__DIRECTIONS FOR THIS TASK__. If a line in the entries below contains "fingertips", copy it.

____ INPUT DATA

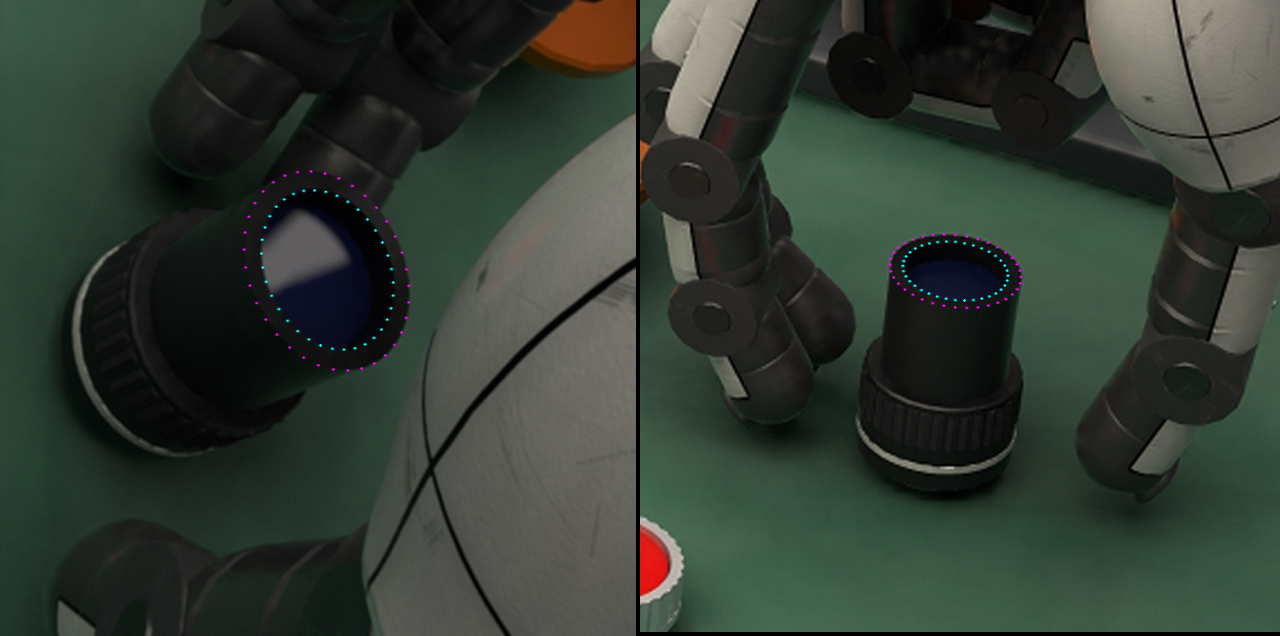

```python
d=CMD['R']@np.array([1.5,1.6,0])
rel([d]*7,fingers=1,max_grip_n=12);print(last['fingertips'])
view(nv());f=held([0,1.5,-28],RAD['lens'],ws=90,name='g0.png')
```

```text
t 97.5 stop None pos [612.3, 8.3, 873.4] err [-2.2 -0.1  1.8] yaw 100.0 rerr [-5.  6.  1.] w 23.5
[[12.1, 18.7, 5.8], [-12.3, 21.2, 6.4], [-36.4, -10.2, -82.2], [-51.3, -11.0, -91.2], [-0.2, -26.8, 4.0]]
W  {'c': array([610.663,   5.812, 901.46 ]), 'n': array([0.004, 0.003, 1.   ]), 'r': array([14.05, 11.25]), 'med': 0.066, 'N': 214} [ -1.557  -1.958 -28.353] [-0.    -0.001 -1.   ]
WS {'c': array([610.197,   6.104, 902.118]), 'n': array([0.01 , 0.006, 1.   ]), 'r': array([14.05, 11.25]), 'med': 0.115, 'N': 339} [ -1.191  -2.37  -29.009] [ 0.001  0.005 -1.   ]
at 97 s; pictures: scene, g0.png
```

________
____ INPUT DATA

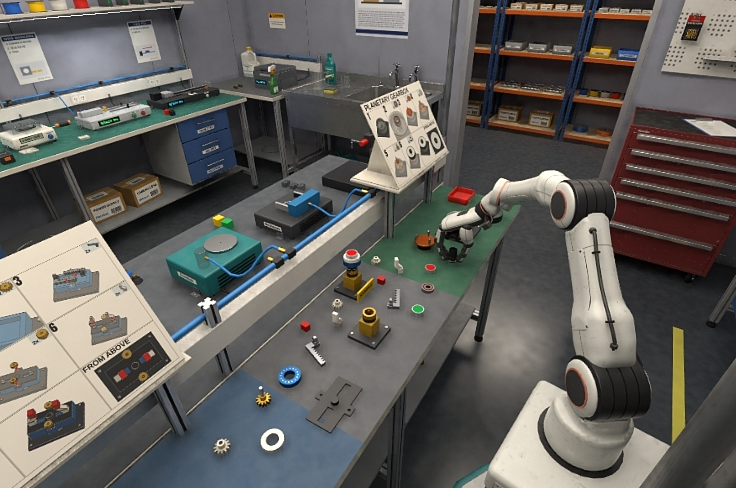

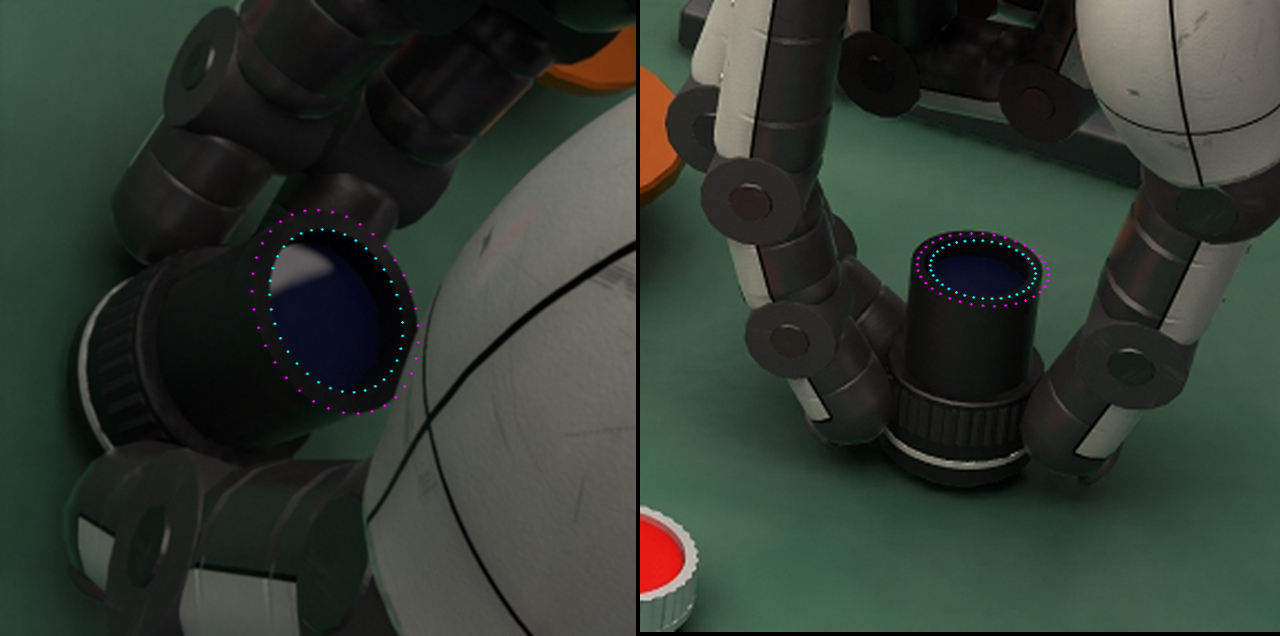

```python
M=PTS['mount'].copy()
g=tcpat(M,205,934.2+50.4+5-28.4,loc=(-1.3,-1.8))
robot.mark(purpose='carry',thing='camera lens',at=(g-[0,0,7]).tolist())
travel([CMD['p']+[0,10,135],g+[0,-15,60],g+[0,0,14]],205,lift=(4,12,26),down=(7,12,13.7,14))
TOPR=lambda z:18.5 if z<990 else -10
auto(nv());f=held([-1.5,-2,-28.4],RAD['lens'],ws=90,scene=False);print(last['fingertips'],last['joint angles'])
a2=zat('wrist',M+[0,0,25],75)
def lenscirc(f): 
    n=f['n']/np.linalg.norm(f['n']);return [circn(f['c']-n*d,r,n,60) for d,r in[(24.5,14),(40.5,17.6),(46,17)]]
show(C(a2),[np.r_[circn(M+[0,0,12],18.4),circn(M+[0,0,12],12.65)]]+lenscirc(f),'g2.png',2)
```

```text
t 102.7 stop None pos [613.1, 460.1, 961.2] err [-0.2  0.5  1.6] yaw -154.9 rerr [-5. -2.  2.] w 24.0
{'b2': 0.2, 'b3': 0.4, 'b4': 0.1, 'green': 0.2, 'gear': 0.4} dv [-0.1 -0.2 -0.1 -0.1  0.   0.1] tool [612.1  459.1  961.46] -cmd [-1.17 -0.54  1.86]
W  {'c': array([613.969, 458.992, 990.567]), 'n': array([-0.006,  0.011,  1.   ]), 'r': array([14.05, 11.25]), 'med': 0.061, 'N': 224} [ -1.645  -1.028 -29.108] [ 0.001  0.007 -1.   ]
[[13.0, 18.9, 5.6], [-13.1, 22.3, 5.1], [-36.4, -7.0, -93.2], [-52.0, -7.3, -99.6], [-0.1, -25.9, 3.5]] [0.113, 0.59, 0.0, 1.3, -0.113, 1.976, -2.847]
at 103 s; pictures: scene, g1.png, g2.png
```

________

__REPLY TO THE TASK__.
rel([d]*7,fingers=1,max_grip_n=12);print(last['fingertips'])
auto(nv());f=held([-1.5,-2,-28.4],RAD['lens'],ws=90,scene=False);print(last['fingertips'],last['joint angles'])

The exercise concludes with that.